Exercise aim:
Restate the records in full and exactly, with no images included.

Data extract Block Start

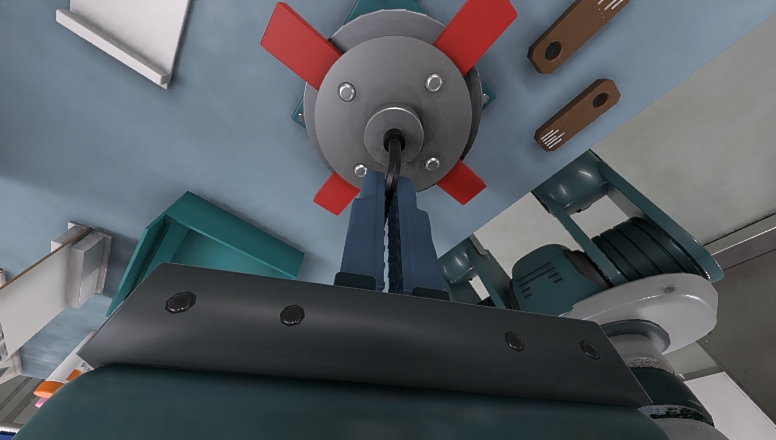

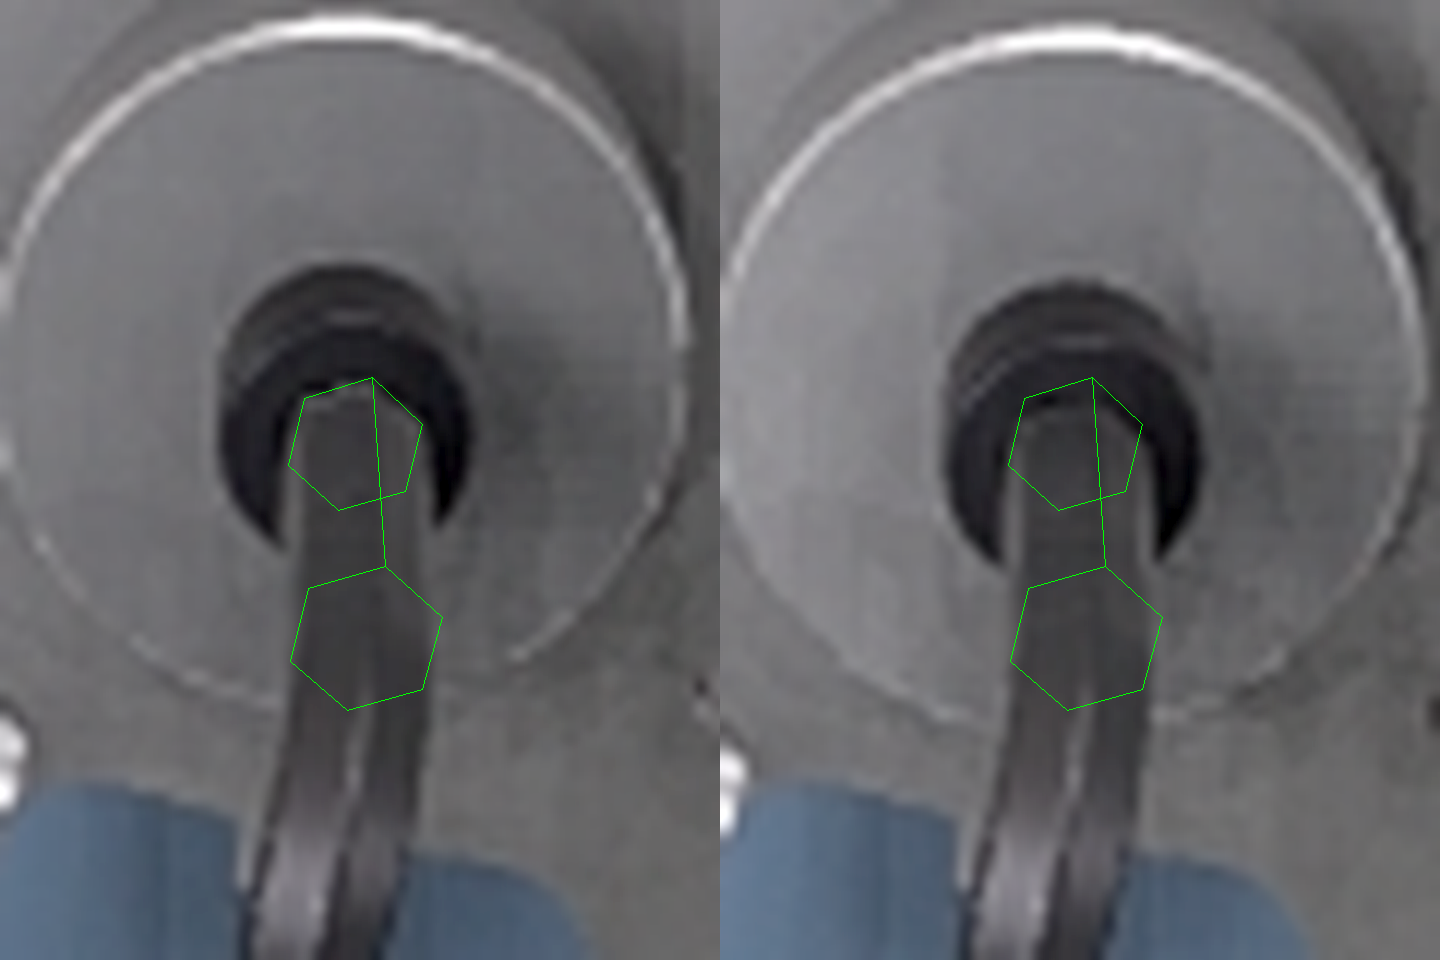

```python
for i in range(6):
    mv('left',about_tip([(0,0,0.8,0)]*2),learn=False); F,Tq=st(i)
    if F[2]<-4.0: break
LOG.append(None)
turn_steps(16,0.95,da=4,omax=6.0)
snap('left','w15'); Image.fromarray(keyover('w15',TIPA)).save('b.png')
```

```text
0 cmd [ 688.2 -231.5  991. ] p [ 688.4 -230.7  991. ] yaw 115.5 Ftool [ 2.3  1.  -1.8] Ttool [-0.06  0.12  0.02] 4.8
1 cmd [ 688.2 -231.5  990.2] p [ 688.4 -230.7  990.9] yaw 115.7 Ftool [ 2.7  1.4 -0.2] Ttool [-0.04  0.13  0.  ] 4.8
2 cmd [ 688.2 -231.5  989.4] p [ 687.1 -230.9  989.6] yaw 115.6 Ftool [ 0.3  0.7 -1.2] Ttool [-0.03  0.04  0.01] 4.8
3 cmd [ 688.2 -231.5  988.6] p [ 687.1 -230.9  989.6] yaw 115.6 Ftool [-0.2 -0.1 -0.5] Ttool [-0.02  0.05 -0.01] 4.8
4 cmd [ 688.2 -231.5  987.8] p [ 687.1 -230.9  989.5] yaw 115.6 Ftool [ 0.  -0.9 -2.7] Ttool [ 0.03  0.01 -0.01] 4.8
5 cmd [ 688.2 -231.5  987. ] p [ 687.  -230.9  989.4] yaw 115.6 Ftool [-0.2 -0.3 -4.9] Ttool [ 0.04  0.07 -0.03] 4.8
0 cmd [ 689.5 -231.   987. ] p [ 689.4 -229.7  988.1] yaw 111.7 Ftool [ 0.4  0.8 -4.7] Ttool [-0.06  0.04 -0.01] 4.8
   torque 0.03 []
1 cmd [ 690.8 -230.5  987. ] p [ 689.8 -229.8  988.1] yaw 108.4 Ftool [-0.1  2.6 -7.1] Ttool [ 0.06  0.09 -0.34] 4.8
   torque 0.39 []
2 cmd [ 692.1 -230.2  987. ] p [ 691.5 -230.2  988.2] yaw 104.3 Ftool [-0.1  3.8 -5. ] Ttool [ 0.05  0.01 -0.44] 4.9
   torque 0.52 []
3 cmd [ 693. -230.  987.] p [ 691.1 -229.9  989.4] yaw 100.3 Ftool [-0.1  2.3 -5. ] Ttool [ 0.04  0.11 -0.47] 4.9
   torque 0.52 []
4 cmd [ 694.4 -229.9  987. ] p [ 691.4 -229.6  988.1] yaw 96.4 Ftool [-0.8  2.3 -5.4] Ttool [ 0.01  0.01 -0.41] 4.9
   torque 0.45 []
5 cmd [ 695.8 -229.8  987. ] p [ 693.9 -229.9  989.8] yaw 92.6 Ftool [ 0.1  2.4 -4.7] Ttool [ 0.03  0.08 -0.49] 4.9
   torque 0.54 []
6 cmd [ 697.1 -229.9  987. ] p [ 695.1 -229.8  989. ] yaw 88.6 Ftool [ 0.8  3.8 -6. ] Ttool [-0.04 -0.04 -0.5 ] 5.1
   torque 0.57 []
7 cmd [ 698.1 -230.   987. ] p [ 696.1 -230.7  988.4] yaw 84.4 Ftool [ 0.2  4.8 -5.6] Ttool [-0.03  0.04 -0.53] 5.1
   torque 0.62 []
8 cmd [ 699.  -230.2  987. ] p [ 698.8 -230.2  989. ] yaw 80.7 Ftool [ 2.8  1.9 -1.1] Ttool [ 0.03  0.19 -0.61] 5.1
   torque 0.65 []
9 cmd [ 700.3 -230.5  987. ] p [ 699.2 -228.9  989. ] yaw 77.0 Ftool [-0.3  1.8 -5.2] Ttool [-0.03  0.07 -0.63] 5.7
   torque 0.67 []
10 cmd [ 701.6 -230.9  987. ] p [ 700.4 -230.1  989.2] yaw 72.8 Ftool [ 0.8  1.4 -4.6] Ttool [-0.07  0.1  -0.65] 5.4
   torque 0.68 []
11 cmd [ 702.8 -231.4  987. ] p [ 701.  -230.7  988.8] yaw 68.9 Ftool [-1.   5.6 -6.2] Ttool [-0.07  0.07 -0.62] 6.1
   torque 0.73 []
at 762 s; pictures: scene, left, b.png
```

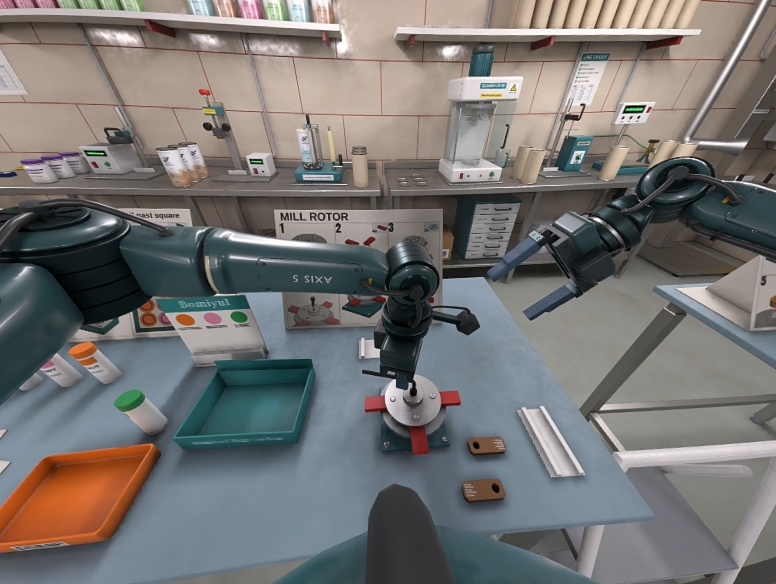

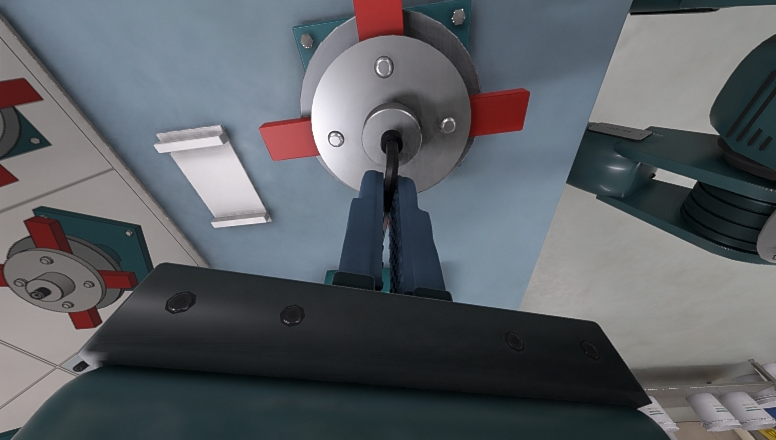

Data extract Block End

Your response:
```python
for i in range(6):
    mv('left',about_tip([(0,0,0.8,0)]*2),learn=False); F,Tq=st(i)
    if F[2]<-4.0: break
LOG.append(None)
turn_steps(16,0.95,da=4,omax=6.0)
snap('left','w15'); Image.fromarray(keyover('w15',TIPA)).save('b.png')
```

```text
0 cmd [ 688.2 -231.5  991. ] p [ 688.4 -230.7  991. ] yaw 115.5 Ftool [ 2.3  1.  -1.8] Ttool [-0.06  0.12  0.02] 4.8
1 cmd [ 688.2 -231.5  990.2] p [ 688.4 -230.7  990.9] yaw 115.7 Ftool [ 2.7  1.4 -0.2] Ttool [-0.04  0.13  0.  ] 4.8
2 cmd [ 688.2 -231.5  989.4] p [ 687.1 -230.9  989.6] yaw 115.6 Ftool [ 0.3  0.7 -1.2] Ttool [-0.03  0.04  0.01] 4.8
3 cmd [ 688.2 -231.5  988.6] p [ 687.1 -230.9  989.6] yaw 115.6 Ftool [-0.2 -0.1 -0.5] Ttool [-0.02  0.05 -0.01] 4.8
4 cmd [ 688.2 -231.5  987.8] p [ 687.1 -230.9  989.5] yaw 115.6 Ftool [ 0.  -0.9 -2.7] Ttool [ 0.03  0.01 -0.01] 4.8
5 cmd [ 688.2 -231.5  987. ] p [ 687.  -230.9  989.4] yaw 115.6 Ftool [-0.2 -0.3 -4.9] Ttool [ 0.04  0.07 -0.03] 4.8
0 cmd [ 689.5 -231.   987. ] p [ 689.4 -229.7  988.1] yaw 111.7 Ftool [ 0.4  0.8 -4.7] Ttool [-0.06  0.04 -0.01] 4.8
   torque 0.03 []
1 cmd [ 690.8 -230.5  987. ] p [ 689.8 -229.8  988.1] yaw 108.4 Ftool [-0.1  2.6 -7.1] Ttool [ 0.06  0.09 -0.34] 4.8
   torque 0.39 []
2 cmd [ 692.1 -230.2  987. ] p [ 691.5 -230.2  988.2] yaw 104.3 Ftool [-0.1  3.8 -5. ] Ttool [ 0.05  0.01 -0.44] 4.9
   torque 0.52 []
3 cmd [ 693. -230.  987.] p [ 691.1 -229.9  989.4] yaw 100.3 Ftool [-0.1  2.3 -5. ] Ttool [ 0.04  0.11 -0.47] 4.9
   torque 0.52 []
4 cmd [ 694.4 -229.9  987. ] p [ 691.4 -229.6  988.1] yaw 96.4 Ftool [-0.8  2.3 -5.4] Ttool [ 0.01  0.01 -0.41] 4.9
   torque 0.45 []
5 cmd [ 695.8 -229.8  987. ] p [ 693.9 -229.9  989.8] yaw 92.6 Ftool [ 0.1  2.4 -4.7] Ttool [ 0.03  0.08 -0.49] 4.9
   torque 0.54 []
6 cmd [ 697.1 -229.9  987. ] p [ 695.1 -229.8  989. ] yaw 88.6 Ftool [ 0.8  3.8 -6. ] Ttool [-0.04 -0.04 -0.5 ] 5.1
   torque 0.57 []
7 cmd [ 698.1 -230.   987. ] p [ 696.1 -230.7  988.4] yaw 84.4 Ftool [ 0.2  4.8 -5.6] Ttool [-0.03  0.04 -0.53] 5.1
   torque 0.62 []
8 cmd [ 699.  -230.2  987. ] p [ 698.8 -230.2  989. ] yaw 80.7 Ftool [ 2.8  1.9 -1.1] Ttool [ 0.03  0.19 -0.61] 5.1
   torque 0.65 []
9 cmd [ 700.3 -230.5  987. ] p [ 699.2 -228.9  989. ] yaw 77.0 Ftool [-0.3  1.8 -5.2] Ttool [-0.03  0.07 -0.63] 5.7
   torque 0.67 []
10 cmd [ 701.6 -230.9  987. ] p [ 700.4 -230.1  989.2] yaw 72.8 Ftool [ 0.8  1.4 -4.6] Ttool [-0.07  0.1  -0.65] 5.4
   torque 0.68 []
11 cmd [ 702.8 -231.4  987. ] p [ 701.  -230.7  988.8] yaw 68.9 Ftool [-1.   5.6 -6.2] Ttool [-0.07  0.07 -0.62] 6.1
   torque 0.73 []
at 762 s; pictures: scene, left, b.png
```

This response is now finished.